Он какое-то время молчал, словно пытался справиться с гневом. По чувстведению я тоже лучший.
– Нет, – грустно и презрительно процедил он наконец.
– Я стараюсь изо всех сил, – не зная, что сказать еще, уверил я.
– Я вижу. Ты… ты… молодец, – отец остановился, внимательно всмотрелся в мое лицо, провел по щеке ладонью, отвел руку, сжал ее в кулак, разжал и быстро ушел.
Это была ревность. Но я не понимал, к кому и почему мог ревновать отец. А мне стоило было подумать – кого. Но я был очень молод. И вся палитра чувств людей не была меня понятна.
Почему-то после его визита Амброджи стал хандрить. Иногда. Он часто задумывался, он и так-то рассеянный, наш учитель, а теперь его периоды глубокой задумчивости посреди разговора стали сильно чаще. Иной раз, он пытливо вглядывался в меня и словно хотел что-то сказать, но не мог.
Как-то мы сидели на крыше, и Амброджи снова посмотрел на меня, как будто не решался сообщить мне какие-то плохие новости. Тогда я взял это на себя.
– Амброджи, – окликнул я его, и он прикрыл глаза, словно ему стало больно. Но я продолжил, – ты что-то хочешь мне сказать, я вижу, но не решаешься. Что-то случилось?
Господин Клекс вздохнул и покачал головой.
– Амброзиус, ты стал моим любимым учеником. Ты знаешь, как я люблю и ценю тебя. Ты стал мне той радостью, о которой мечтает каждый учитель, да и каждый человек.
– Но? – кивнул я.
Он снова кивнул, протянул ко мне руку и отдернул ее.
– Когда-то давно, я был намного, намного моложе, хоть и старше тебя, у меня был ученик. Очень умный, тоже красивый, чем-то он был похож на тебя, только… не такой высокомерный.
Я сдержался и только кивнул. Да, меня считают высокомерным. Я не очень общительный, не очень веселый. Но очень красивый. Я знаю это, потому что я часто это слышу. Сам я, конечно, привык к своей внешности. Не знаю даже как вам ее описать, у меня холодная красота, тонкие и четкие черты лица, матовая кожа, темно-синие глаза, светлые волосы до плеч и черные брови и ресницы. Я стройный и кажусь высоким, потому что очень статный.
– И что с ним случилось?
– Он возгордился, перешел на сторону зла, украл у меня сакральный свиток в комнате Тайн, и вызвал сюда опасное зло. Я разозлился, тогда нам удалось справиться с темными силами, и я сказал, что таким, как он, нельзя быть волшебниками. Он сказал, что я пожалею. Что он отнимет у меня самое дорогое. И ушел из Академии. Все эти годы у меня не было ничего дорогого, не просто самого, а вообще, мало-мальски дорогого. А теперь… я чувствую, что, чтобы защитить тебя, я должен тебя оттолкнуть. Но когда я это сделаю, я не смогу жить дальше. Амарас, так его звали, победил.
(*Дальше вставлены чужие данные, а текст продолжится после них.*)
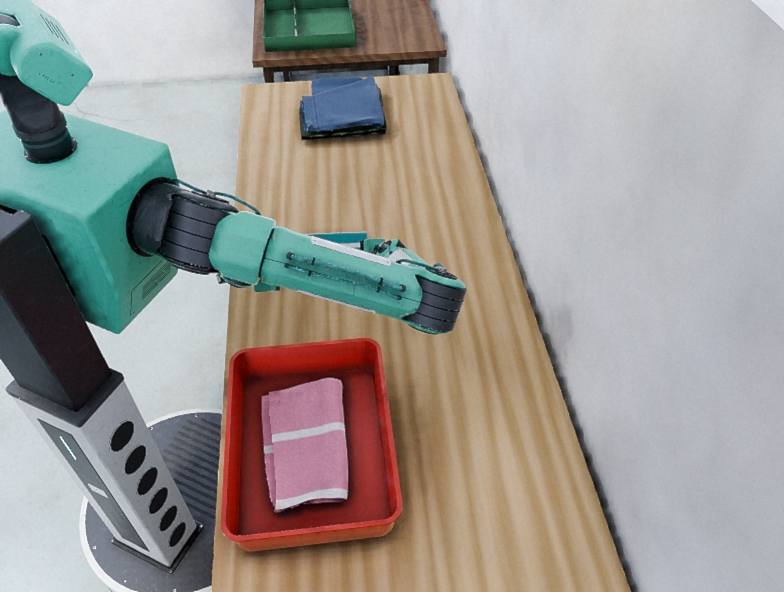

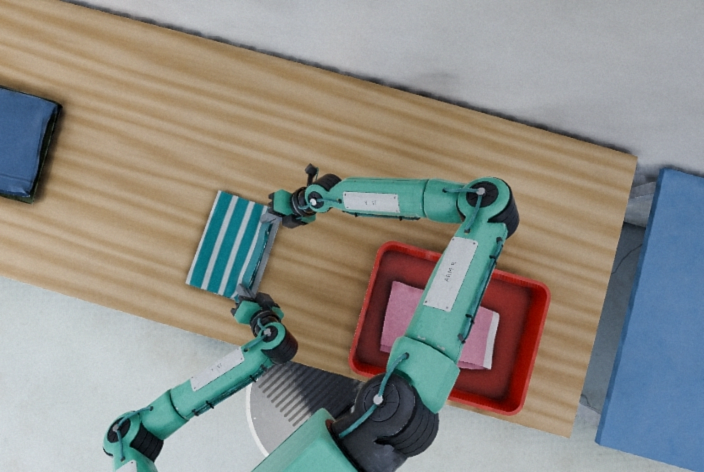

– Неужели он единственный за столько лет, кто угрожал тебе? – удивился я, – И поэтому ты веришь обиженным словам?
– Нет, конечно, не единственный, но со всеми остальными я так или иначе уладил дело, а его я найти не смог. Не думай, что я не искал, искал. И все это время ищу, но никаких следов Амараса нет ни в одном из волшебных миров.
– Может, он умер давно, – пожал я плечами.
Я понимал беспокойство учителя, и оно мне льстило, конечно, но я всерьез не воспринимал старую угрозу.
– Нет, его нет в мире мертвых, я проверял.
– Может, он и забыть забыл о тебе.
– Хорошо бы, но я не могу тобой рисковать, ты понимаешь меня? – ласково спросил он, – ты стал мне дороже всего.
У меня вдруг закружилась голова, я почувствовал какой-то толчок, словно меня ударили, и тело перестало слушаться. Я видел как Амброджи поймал меня, видимо, я упал, слышал как он зовет меня, но я не мог ответить.
Учитель перенес меня в свою комнату, уложил на постель, не переставая меня звать. Я слышал и хотел ответить, но не мог. Вернее, я отвечал, но он меня не слышал, я словно смотрел на все со стороны и не мог управлять телом.
Я не знаю, сколько прошло времени, Амброджи почти все время проводил у моей, вернее у своей, постели, тормоша меня и пытаясь применить все заклинания, которые знал.
А я все видел, все слышал, но не знал как ему помочь. Иногда я мысленно гладил плачущего учителя по плечу или по тонким, словно запыленным, волосам. Иногда мне даже казалось, что он чувствует мое прикосновение, по крайней мере, он оборачивался туда, где мысленно я его касался.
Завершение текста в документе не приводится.